Der Klang der Lüge
Liv Winterberg
dtv, 2014
978-3423260183
16,90 €
Ein bunter Reigen von vielen verschiedenen Protagonisten bekommt der Leser hier vorgestellt. Was mich meistens an historischen Romanen stört, ist, dass ich die meisten Namen sofort wieder vergesse und es mir immer viel zu viele sind. Aber in diesem Roman ist das Pensum an Protagonisten recht überschaubar.
Am Anfang sind es Alissende und ihre Mitstreiter, die ich zuerst kennenlerne. Alissende interessiert mich dabei am meisten, denn auch wenn sie völlig abgemagert ist, strahlt sie irgendwie. Das habe ich sofort gemerkt. Sie ruht in sich und auch wenn sie Angst hat, um ihr Leben oder ihre Freunde, behält sie die Ruhe immer bei. Sie ist eine tolle Erweiterung für das Dorf, nicht nur, weil sie immer mit anpackt und es später noch eine kleine Liebesgeschichte geben wird. Aus ihren Augen die damalige Welt zu sehen, ist nie langweilig und eintönig, denn Alissende erfreut sich auch an einem hübschen Vogel.
Die Menschen im Dorf sind alle detailliert dargestellt und haben einen festen Stand in dem Gefüge des Dorfes. So ist es einfach sie an ihrer Arbeit und ihrem Stand wiederzukennen, falls am Anfang die Namen noch nicht so sitzen. Die Familie, die Alissende aufnimmt, besteht aus einer netten, alten Frau, dem Dorf-“Bürgermeister” und einem gewitzten Jungen, den ich in mein Herz geschlossen habe. Die vielen verschiednen Charaktere ergeben ein buntes Bild und jeder hat seine Eigenheiten.
In kurzen, aber mysteriösen und bösen Kapiteln kommt noch ein Kirchenherr ins Spiel. Zuerst bin ich sehr überrascht, aber dann mag ich diese Zwischenschübe. Er hat einen wirklich, wirklich bösen Charakter.
Die sommerliche Kulisse hat perfekt zum jetzigen Wetter gepasst! Die Umgebung wird sehr schön und bildlich beschrieben, sodass ich mir alles gut vorstellen kann. Außerdem achtet die Autorin auch auf Kleinigkeiten, wie den Stand der Sonne, Dachbalken eines Hauses oder grüne Blätter ;) Dadurch bekommt Sériol etwas verträumtes und wenn ich könnte, würde ich dieses Dorf selbst gerne einmal sehen.
Mit den Katharern habe ich mich schon freiwilig in der Uni beschäftigt. Ich war fasziniert von ihrem verfolgten Leben, aber auch ihrer Religion.

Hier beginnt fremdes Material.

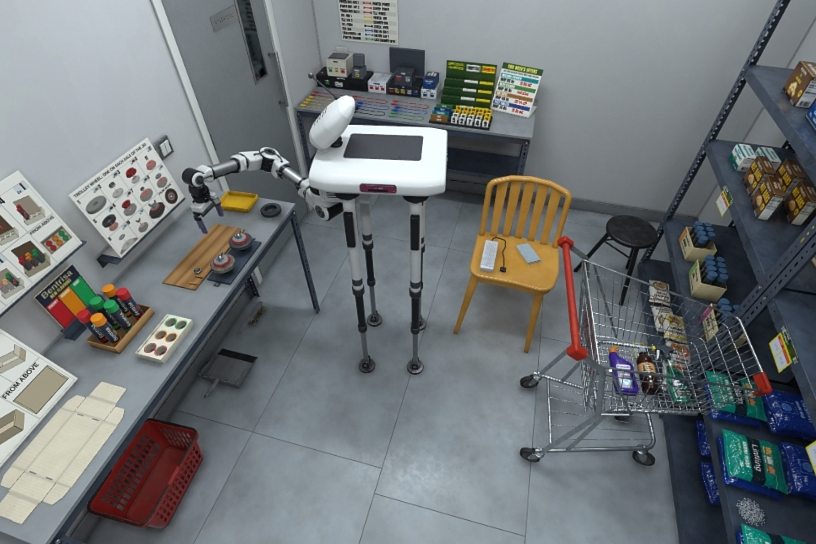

Ihr Leben war eigentlich immer in Gefahr und so lebte diese Glaubensgemeinschaft, wie viele andere Gemeinschaften auch, immer im Verborgenen und auf der Flucht.
Auch in diesem Roman geht es darum Geheimnisse zu bewahren und die haben auch etwas mit den Katharern zu tun. Es hat mir sehr gut gefallen, wie das einfache Leben von Alissende mit so etwas großem wie Ketzerei verbunden wird. Es gibt Augenblicke da konzentriere ich mich nur auf ihre Geschichte und ihre Gefühle. Aber dann rückt Liv Winterberg alles etwas näher zusammen und ich sehe den großen Zusammenhang in ihrem Roman.

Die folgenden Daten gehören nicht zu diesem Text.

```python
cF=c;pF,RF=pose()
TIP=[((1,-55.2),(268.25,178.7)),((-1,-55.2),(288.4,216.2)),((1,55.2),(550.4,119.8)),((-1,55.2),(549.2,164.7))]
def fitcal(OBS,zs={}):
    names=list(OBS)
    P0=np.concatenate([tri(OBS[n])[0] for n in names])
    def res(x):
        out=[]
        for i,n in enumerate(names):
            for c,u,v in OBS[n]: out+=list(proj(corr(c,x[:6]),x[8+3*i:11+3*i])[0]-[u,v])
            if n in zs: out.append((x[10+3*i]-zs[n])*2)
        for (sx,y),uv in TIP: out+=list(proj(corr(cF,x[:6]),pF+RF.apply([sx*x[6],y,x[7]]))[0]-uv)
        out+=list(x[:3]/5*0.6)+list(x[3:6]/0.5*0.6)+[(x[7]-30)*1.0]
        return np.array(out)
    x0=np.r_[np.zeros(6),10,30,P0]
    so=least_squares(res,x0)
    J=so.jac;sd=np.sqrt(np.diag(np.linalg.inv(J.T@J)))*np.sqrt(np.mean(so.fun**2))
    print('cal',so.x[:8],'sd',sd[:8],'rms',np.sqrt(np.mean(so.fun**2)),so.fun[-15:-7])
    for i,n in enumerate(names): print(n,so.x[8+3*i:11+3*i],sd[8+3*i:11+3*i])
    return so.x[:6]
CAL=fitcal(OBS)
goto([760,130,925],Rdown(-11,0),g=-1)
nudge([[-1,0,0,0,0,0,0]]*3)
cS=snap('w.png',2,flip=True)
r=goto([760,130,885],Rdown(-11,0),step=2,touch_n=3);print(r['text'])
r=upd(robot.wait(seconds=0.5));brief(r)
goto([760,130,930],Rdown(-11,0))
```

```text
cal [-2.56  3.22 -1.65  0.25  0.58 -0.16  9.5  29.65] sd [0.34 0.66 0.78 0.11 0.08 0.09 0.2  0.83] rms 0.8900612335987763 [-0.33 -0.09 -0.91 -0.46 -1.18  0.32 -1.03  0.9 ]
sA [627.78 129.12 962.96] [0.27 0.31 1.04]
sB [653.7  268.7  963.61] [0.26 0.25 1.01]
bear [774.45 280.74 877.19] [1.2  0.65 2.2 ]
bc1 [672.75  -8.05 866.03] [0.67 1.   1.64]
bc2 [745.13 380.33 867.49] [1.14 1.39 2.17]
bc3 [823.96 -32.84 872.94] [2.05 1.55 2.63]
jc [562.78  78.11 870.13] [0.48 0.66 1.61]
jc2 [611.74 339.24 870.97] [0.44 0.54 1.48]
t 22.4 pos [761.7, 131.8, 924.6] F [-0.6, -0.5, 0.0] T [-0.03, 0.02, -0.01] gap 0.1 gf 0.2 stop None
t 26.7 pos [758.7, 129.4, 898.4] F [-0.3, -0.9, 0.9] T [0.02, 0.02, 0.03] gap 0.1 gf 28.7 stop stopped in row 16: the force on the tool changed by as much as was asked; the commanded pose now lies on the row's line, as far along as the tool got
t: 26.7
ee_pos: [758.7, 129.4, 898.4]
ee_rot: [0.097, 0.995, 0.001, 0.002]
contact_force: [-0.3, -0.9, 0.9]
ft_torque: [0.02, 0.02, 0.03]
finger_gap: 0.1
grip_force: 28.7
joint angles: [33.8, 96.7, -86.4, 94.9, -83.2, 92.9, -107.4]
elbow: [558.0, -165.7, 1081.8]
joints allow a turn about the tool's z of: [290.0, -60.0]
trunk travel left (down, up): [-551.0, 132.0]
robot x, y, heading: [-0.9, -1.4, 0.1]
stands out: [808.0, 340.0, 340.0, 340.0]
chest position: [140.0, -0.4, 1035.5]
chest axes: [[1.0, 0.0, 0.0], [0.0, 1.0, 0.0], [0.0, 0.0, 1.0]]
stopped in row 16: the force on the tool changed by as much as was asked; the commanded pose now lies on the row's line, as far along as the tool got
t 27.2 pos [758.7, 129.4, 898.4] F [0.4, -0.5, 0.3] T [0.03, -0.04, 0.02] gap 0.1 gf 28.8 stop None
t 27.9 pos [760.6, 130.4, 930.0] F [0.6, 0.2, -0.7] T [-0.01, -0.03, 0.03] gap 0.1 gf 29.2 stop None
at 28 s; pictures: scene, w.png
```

Verfolgt zu werden und dann Schutz zu finden – Menschen zu vertrauen und dann enttäuscht zu werden – das ist so ziemlich die Essenz des Romans. Dabei ist nie alles schwarz und weiß und ich möchte meinen, jeder der jemanden verrät, bereut es später. Ode verrät vielleicht keiner aus dem Dorf jemanden? Es ist ein Spießrutenlauf, und das nicht nur für Alissende und ihre Gefühle. Ich hatte ein paar Mal den Verdacht, wer es sein könnte, aber am Ende überrascht die Autorin mich schon ein bisschen.

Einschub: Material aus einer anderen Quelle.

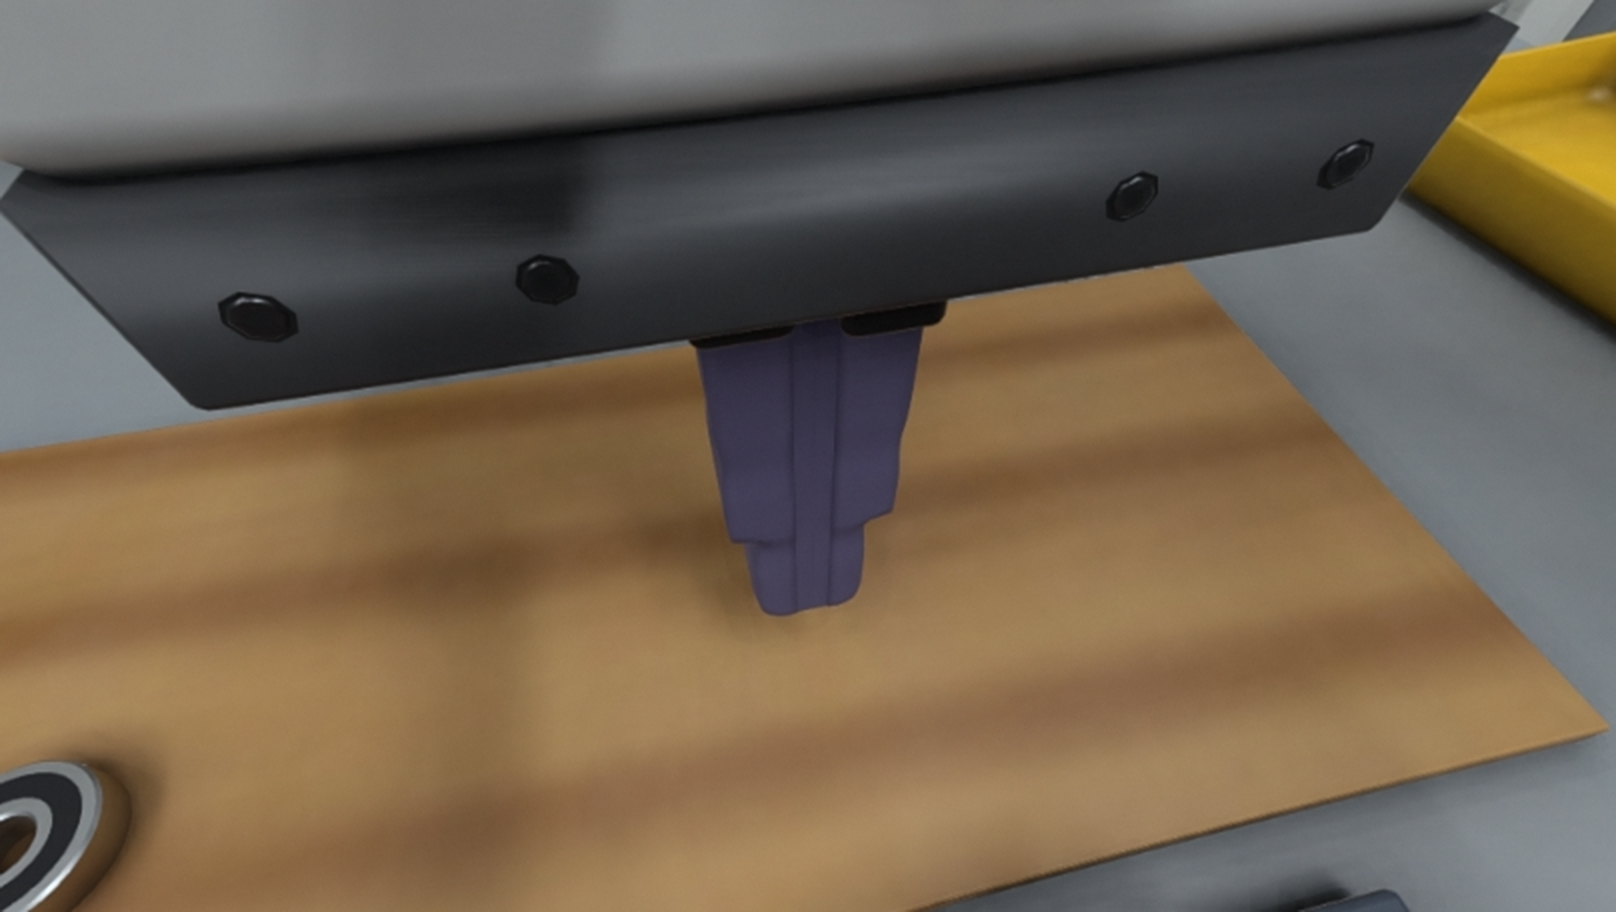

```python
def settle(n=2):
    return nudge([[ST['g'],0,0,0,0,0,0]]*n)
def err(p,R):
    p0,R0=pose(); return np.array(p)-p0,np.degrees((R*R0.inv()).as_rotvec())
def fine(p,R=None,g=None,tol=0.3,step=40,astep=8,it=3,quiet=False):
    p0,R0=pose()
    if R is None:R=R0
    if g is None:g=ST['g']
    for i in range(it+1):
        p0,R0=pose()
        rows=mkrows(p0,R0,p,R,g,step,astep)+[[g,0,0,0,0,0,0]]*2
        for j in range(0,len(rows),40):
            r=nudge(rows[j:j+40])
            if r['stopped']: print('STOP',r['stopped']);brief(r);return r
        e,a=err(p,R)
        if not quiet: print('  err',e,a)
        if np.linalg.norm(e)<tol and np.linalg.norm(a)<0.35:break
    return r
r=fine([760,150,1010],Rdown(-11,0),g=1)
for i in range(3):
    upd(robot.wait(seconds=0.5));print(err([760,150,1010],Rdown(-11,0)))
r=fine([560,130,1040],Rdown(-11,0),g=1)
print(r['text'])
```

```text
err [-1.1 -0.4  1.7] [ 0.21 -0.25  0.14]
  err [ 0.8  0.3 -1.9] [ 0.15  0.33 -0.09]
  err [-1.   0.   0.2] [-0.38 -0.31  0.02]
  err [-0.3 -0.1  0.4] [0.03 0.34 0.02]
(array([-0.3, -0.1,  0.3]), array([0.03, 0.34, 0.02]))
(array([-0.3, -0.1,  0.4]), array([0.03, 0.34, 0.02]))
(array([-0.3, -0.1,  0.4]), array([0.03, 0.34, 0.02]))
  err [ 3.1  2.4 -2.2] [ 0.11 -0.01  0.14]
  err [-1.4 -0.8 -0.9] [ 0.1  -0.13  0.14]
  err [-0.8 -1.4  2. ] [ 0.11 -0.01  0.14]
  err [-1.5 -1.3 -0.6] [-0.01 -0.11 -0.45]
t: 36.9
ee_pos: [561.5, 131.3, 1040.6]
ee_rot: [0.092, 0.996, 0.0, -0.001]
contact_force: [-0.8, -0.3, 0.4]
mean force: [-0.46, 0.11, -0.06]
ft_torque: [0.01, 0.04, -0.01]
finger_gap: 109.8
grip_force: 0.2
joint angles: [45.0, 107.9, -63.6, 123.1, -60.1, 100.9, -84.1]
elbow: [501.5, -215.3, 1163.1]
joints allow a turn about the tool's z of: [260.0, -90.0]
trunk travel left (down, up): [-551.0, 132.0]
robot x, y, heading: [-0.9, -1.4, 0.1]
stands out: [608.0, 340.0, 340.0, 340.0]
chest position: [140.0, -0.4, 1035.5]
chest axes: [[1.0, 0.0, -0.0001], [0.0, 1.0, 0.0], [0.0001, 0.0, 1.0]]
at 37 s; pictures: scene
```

Dieser Roman ist wieder genau die richtige Mischung aus wahrer Geschichte und Erdachtem, sodass ich mich einfach fallen lassen konnte – in Alissendes Arme und in die Gedanken der Autorin. Ich weiß, dass es historische Romane gibt, die bestimmt näher an der Realität sind oder viel mehr Personal haben und schwerer zu lesen sind, aber ich bin froh, dass ich eine Art von historischem Schmöker gefunden habe, den auch ich mag und wirklich gerne lese.
Die Farbgestaltung bei Winterbergs Bücher ist immer sehr ähnlich. Ich mag die erdverbundenen Farbtöne, die Vögel und die Blätter auf dem Cover. Nebeneinander sehen die Bücher einfach top aus, obwohl das nur das i-Tüpfelchen ist.
Liv Winterberg hat mich wieder einmal begeistert. Mit ihrer leichten, aber sehr ernsten Art zu erzählen, entführte sie mich in ein schönes Dorf mit viele Geheimnissen. Auch ihre Protagonistin habe ich gleich in mein Leserherz geschlossen. Ich freue mich auf noch mehr Romane von dieser Autorin und empfehle ihre Romane auch für Einsteiger in den historischen Roman.